Signal transduction by phytochrome: phytochromes have a module related to the transmitter modules of bacterial sensor proteins

A C-terminal section of phytochromes turned out to share sequence homologies with the full length of the transmitter modules (about 250 amino acids) of bacterial sensor proteins. Coinciding hydrophobic clusters within the homologous domains imply that the overall folding of the two different types of peptides is similar. Hence, phytochromes appear to possess the structural prerequisites to transmit signals in a way bacterial sensor proteins do. The bacterial sensor proteins are known to be environmental stimuli-regulated kinases belonging to two-component systems. After sensing a stimulus by the N-terminal part of the sensor protein, conformational alterations confer the signal to its (mostly) C-terminal transmitter module which in turn is transitionally autophosphorylated at a conserved histidine. From the histidine the phosphate is transferred to the receiver module of a system-specific regulator protein which eventually acts on transcription or enzyme activity. The histidine is not conserved in phytochromes. Instead, a conserved tyrosine is found spatially very close to the histidine position. This tyrosine might play the role of histidine, and kinase function might be associated with this part of phytochrome. In spite of this divergence, the structural similarities point to a common evolutionary origin of the phytochrome and bacterial modules.
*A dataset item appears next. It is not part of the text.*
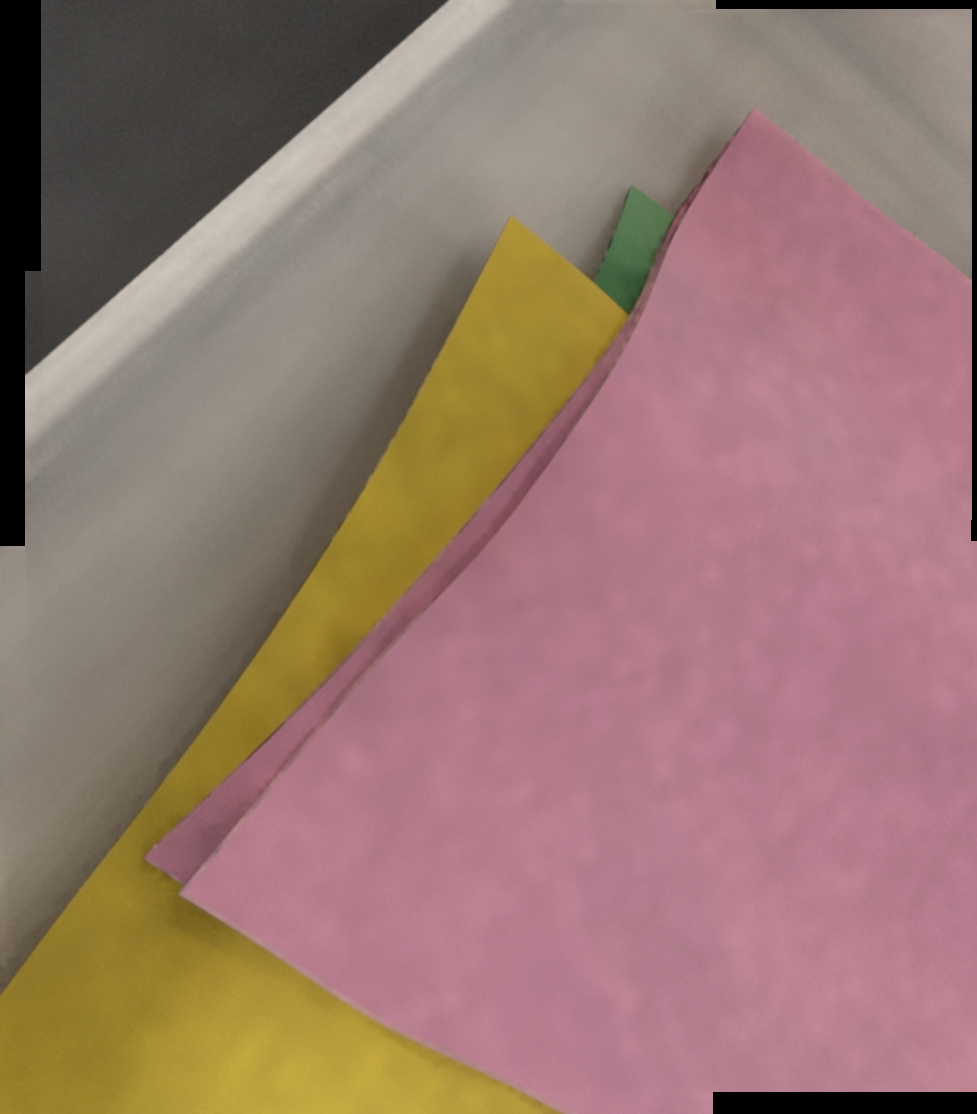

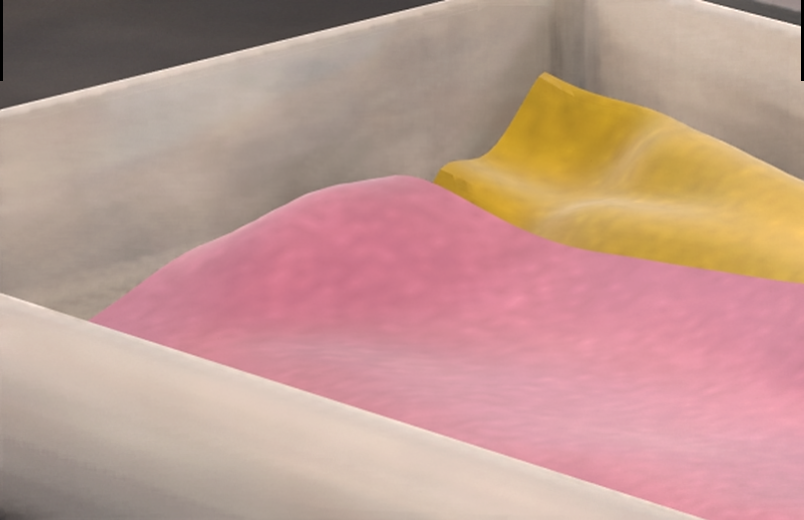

Phytochrome a overexpression inhibits hypocotyl elongation in transgenic Arabidopsis

To develop a model plant system for efficient functional analysis of mutagenized phytochrome polypeptides, we have overexpressed oat phytochrome A in Arabidopsis thaliana. R1 seedlings from selfed primary transformants segregated for hypocotyl length, when grown in the light, with a ratio of 3 short to 1 of normal length. When homozygous lines were established from these two size classes, accumulation of immunologically detectable oat phytochrome cosegregated with the short-hypocotyl trait. The short-hypocotyl seedlings contained substantially more spectrally active phytochrome than their normal-sized siblings, indicating that the introduced oat protein was photoreversible. The short-hypocotyl phenotype was strictly light-dependent, since no morphological effects of phytochrome overexpression could be seen in etiolated seedlings. Overexpression of only the chromophore-bearing, N-terminal domain of phytochrome A did not induce short hypocotyls in light-grown seedlings, indicating that additional sequence is essential for photoreceptor function. Similarly, overexpression of a full-length sequence mutated at the chromophore attachment site had no effect on phenotype, indicating the absence of any detectable dominant negative effect of the chromophoreless polypeptide on the activity of endogenous Arabidopsis phytochrome. Thus, the readily scorable short-hypocotyl phenotype of Arabidopsis seedlings overexpressing phytochrome A provides a simple visual assay for rapidly monitoring the biological activity of mutagenized phytochrome A polypeptides.